Russian New Oil Tax to Spur Production

Russian New Oil Tax to Spur Production

Russia took another step toward changing how it taxes the oil industry after its finance ministry proposed reducing its reliance on duties tied to crude production with a new levy on earnings.
The ministry sent this month a preliminary plan on new taxes to oil producers and officials, two people with direct knowledge of the matter said, who asked not to be identified because the matter is confidential.
The proposal would keep Russia’s export tax, reduce its production levy and introduce a charge of 70% on profit from oil projects, Bloomberg reported.
“Discussions will continue, but this is an important step forward,” Alexey Kondrashov, Ernst & Young LLP’s global oil and gas tax leader based in Dubai, said by phone.
“Russia taxes primarily oil production and export, thus heavily relying on a royalty-based system. The share of profit-based taxes is almost negligible,” which prevents development of more sophisticated extraction projects, he said. The world’s second-biggest oil exporter is seeking a tax system to spur development of distant or hard-to-recover resources amid falling production at fields set up mainly during the Soviet era.
Under the current system, which taxes oil revenue without accounting for costs, Russia may lose about 100 million tons of output in 10 years at its key West Siberia fields, Energy Minister Alexander Novak said in June.

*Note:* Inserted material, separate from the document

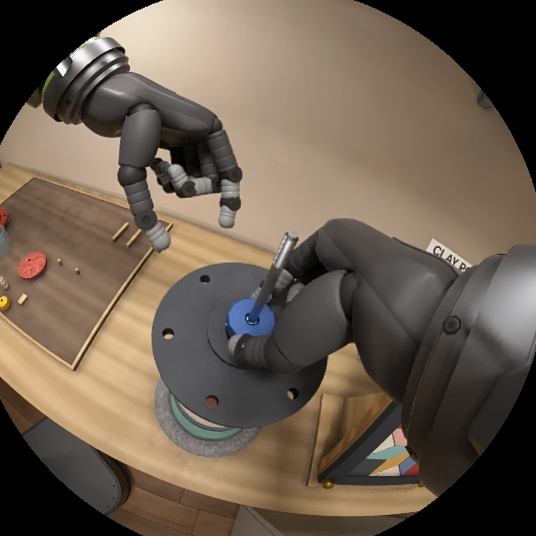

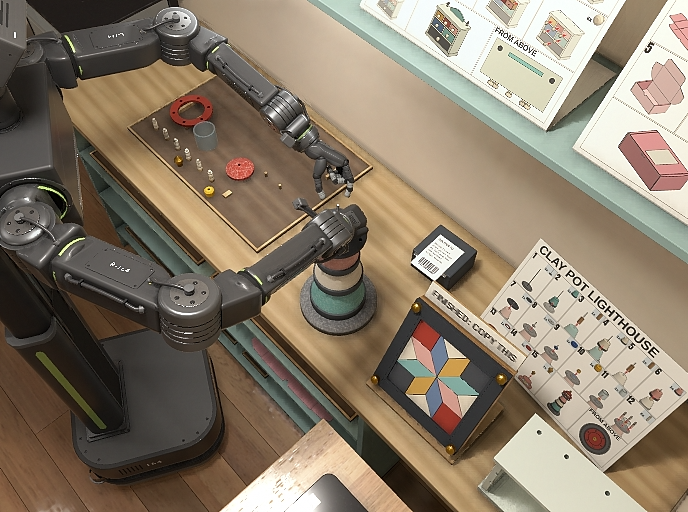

Russia relies on crude for about a third of its budget income. Oil export duties and taxes on crude totaled $37 billion in the first seven months of the year, according to Russia’s Treasury. That’s down 16% from the same period in 2014 due to lower oil prices, as the nation is in its first recession in six years.

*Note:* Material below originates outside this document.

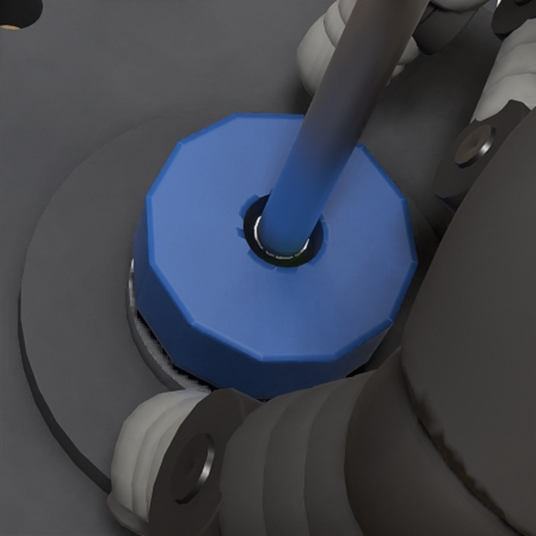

The oil industry is hopeful a new system “at least will not worsen the situation for fields with tax breaks and will improve it for the brown fields,” Leonid Fedun, vice president of Lukoil PJSC, Russia’s second-biggest crude producer, said on a conference call on Friday.

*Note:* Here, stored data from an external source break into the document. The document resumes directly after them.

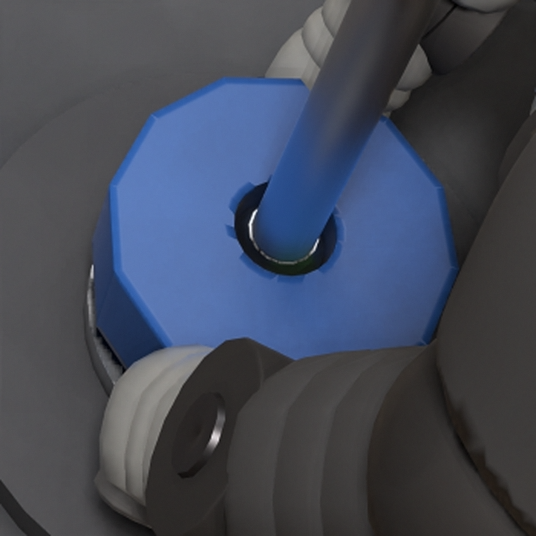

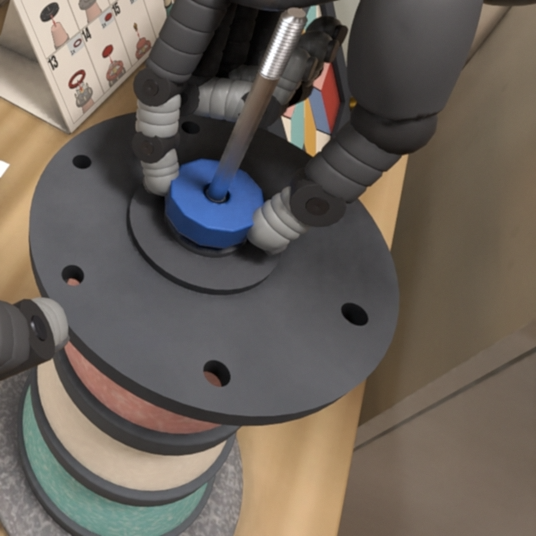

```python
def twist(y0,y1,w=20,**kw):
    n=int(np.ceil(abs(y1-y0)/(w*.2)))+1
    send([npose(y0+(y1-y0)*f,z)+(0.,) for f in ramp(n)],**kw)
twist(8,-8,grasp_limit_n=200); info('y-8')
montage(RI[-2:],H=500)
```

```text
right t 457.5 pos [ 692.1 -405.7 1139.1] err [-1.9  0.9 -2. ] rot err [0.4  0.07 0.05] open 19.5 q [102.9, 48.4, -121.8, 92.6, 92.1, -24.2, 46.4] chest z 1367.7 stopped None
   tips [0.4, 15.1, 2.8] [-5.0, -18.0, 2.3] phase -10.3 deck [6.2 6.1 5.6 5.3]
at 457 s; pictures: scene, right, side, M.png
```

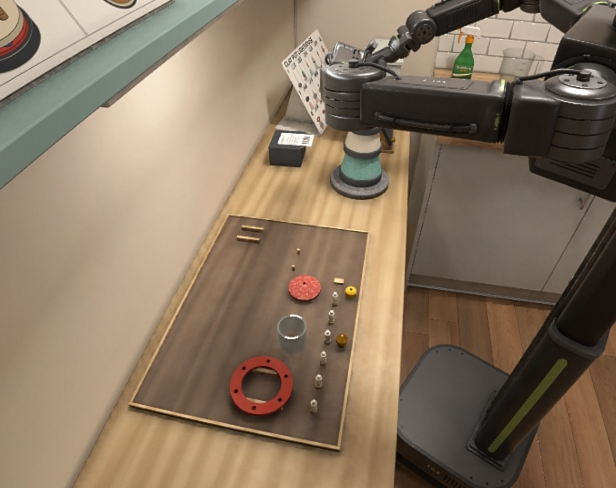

The Russian government ordered the preparation of tax proposals in June after its energy ministry offered to test its plan on 16 oilfields operated by the four largest producers: Rosneft OJSC, Lukoil, Surgutneftegas OJSC and Gazprom Neft OJSC.
The finance ministry expects a final decision on the system from the Kremlin, the Russian-language business daily Vedomosti reported.
Russia’s lawmakers may approve a plan as soon as this year, the paper said.